Um aumento na renda per capita, além da conscientização, viu a Índia mudar de 'solte azeite comestível em opções embaladas e refinadas. O próximo passo na evolução dos consumidores indianos tem visto um foco maior na saúde deles e de suas famílias. A população indiana urbana, sendo muito viajada, digitalmente conectada e preocupada com a saúde, começou a optar por MUFA mais saudáveis, ou seja, ácidos graxos monoinsaturados (azeite de oliva, azeite de farelo de arroz, azeite de canola, azeite de mostarda, azeite de amendoim) e PUFA, ou seja, ácidos graxos poliinsaturados (azeite de girassol, azeite de cártamo e azeite de milho). 

Estudos demonstraram que os MUFAs reduzem a taxa de mortalidade por doença cardíaca coronária (CHD) e reduzem os níveis de colesterol total e colesterol LDL. Esses azeites, principalmente o azeite de oliva, também contêm antioxidantes que reduzem a dor nas articulações e reduzem o risco de Alzheimer e Parkinson. Os PUFA mostram fortes efeitos na redução do colesterol, além de melhorar a sensibilidade à insulina. Também estimulam o sistema imunológico, melhoram a qualidade da pele e o funcionamento do sistema nervoso. 
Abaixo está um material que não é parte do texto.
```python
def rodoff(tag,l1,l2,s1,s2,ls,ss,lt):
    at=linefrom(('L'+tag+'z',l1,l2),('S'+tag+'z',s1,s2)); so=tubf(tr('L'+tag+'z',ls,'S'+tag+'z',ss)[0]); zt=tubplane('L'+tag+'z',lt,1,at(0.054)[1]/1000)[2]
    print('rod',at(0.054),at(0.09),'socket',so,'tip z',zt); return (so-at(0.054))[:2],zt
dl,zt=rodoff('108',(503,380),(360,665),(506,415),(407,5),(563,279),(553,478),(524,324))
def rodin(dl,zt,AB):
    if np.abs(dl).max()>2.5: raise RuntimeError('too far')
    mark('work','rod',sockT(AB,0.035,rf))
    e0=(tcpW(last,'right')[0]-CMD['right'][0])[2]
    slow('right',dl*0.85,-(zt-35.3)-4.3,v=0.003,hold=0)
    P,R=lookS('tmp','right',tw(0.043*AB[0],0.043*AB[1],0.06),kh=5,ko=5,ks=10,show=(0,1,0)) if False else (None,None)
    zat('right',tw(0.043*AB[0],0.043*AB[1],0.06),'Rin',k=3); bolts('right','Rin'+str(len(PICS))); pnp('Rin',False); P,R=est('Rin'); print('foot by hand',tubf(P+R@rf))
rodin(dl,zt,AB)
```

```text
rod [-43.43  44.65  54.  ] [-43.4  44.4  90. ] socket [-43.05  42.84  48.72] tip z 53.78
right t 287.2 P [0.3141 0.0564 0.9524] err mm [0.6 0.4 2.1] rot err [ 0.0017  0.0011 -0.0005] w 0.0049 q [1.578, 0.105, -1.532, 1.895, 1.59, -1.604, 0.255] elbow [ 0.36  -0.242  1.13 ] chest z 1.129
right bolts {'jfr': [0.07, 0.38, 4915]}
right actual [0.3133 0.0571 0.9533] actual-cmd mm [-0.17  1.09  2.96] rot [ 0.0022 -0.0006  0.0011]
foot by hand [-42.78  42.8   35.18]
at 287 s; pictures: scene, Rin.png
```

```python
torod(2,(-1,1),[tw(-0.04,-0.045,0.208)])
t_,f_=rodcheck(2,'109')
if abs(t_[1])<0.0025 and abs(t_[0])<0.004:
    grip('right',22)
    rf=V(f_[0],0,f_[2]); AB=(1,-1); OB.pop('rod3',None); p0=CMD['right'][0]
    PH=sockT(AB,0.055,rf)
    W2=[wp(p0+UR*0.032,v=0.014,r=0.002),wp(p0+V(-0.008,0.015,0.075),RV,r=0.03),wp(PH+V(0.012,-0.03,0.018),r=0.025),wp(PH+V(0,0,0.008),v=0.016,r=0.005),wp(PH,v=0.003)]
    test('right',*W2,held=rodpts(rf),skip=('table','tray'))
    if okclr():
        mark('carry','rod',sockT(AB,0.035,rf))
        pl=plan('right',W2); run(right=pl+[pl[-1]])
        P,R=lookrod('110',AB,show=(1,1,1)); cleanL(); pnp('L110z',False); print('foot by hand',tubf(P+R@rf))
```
O azeite de oliva, em particular, tem sido aceito nas famílias indianas e, embora o volume de importação atual seja de aproximadamente 13,000 toneladas (0.1 por cento de participação de mercado no geral), tem havido um crescimento estável ano a ano. A introdução de azeites de oliva extra-leves com alto índice de defumação tem sido instrumental, pois a maioria dos pratos indianos envolve cozinhar em fogo alto. Além disso, as mudanças na dieta para opções mais saudáveis, como saladas, também aumentaram a demanda por azeite de oliva extra virgem. Iniciativas de marketing, como as da UE e Asoliva também ajudaram na conscientização. 

O maior desafio continua sendo o preço, como um aumento na Direitos de importação indianos, valorização do Euro em relação à Rúpia e custos mais altos do produto resultarão em um custo mais alto para o consumidor final. o Indian Olive Association (IOA) liderou um esforço concertado para corrigir esta anomalia de preços, citando os benefícios para a saúde e a falta de concorrentes locais para azeite importado na Índia. 

O próximo passo nesta evolução do consumidor indiano ainda está para ser escrito, já que o segundo país mais populoso do mundo está à beira de uma revolução na saúde que apresenta azeites mais saudáveis ​​e medicamente recomendados em seu coração. Resta saber quais medidas o governo indiano tomará para apoiar o impulso positivo.